A good opinion of one’s country is a precious possession, and it is Senator Wolcott’s to have and to hold. In his great speech at the Philadelphia Convention, he said: No man now, or in the centuries to come, when history, which alone “triumphs over time,” recounts the marvelous story of the war (our war with Spain), which changed the map of the world, shall ever truthfully say that this republic was animated by any but the noblest purposes. Recorded time tells of no such war, for it was fought with bloody sacrifice by a great and free republic for the freedom of another race while its own liberties were unassailed.

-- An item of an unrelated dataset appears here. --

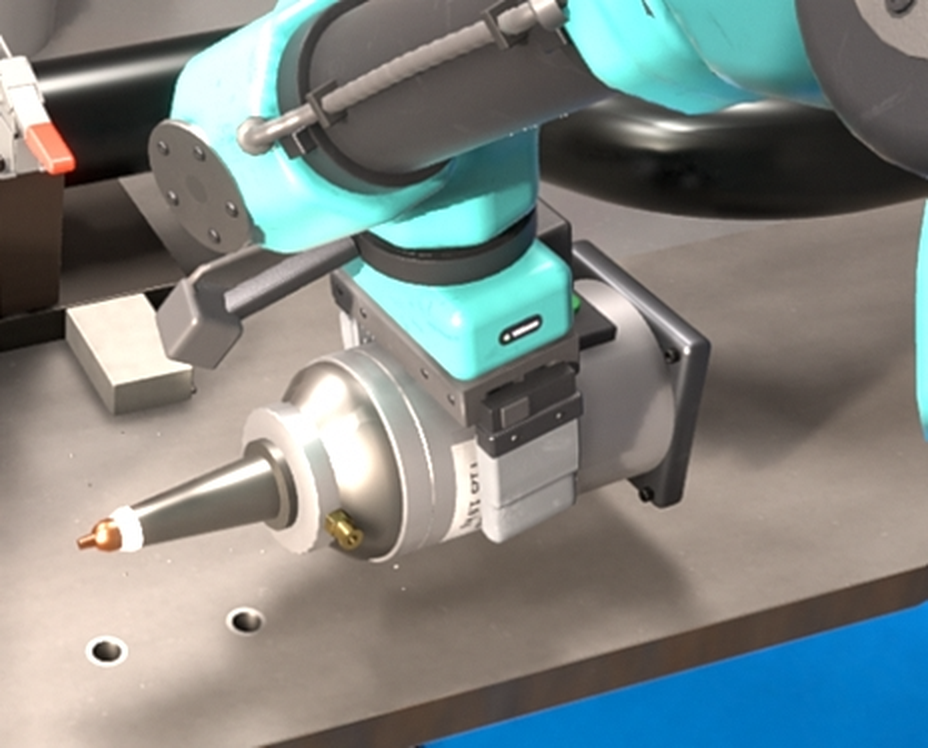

That is all very pretty and rhetorical and must have evoked earnest applause. Its fault (if it has a fault) is that not a word of it is true. If Senator Wolcott will take the trouble to read the longish document in which the president gave his reasons for demanding the withdrawal of Spain from Cuba, he will find there the real cause of the war, the real justifications of our intervention. Among them he will not find freedom for Cubans cutting much of a figure. We put an end to Spanish rule in Cuba, not because it was feeble, because it could not establish and confirm itself. Its efforts to do so imperilled our tranquility and imposed upon us a heavy expense in preserving our own neutrality. Had Spain’s power in Cuba been great enough to suppress all efforts at resistance her tyranny might have been much more insufferable that it was and we should not have lifted a hand. To give liberty to another people is not recognized among this world’s governments as a sufficient reason for making war. The principles of altruism have not won a place in international polities; when one people prepares to shed the blood of another it is expected to ask the approval of the rest by affirming the selfishness of its motive.

We did that. President McKinley frankly and truthfully explained to Spain and to the world how civil strife in Cuba injuriously affected American interests. After we had protected our interests, by conquering, and before we had invented for ourselves a noble motive, we naturally and rigidly took three Spanish provinces by way of reimbursement and profit. It might have been thought that by that act we laid upon our benevolence a perpetual injunction against affirming its connection with that war, but it seems not. There are such things as political exigencies, and there are men to meet them. There are recurrent demands for “flapdoodle,” and there are Wolcotts to supply them. Without them to sanctify and glorify it our Spanish war would seem hardly worth the trouble of attaching it to the Republican party.

Since January first nearly twelve hundred thousand dollars have been given in this country to educational and charitable institutions by persons who have withheld their names. This looks like a new dodge of the wicked rich to escape observation and exposure.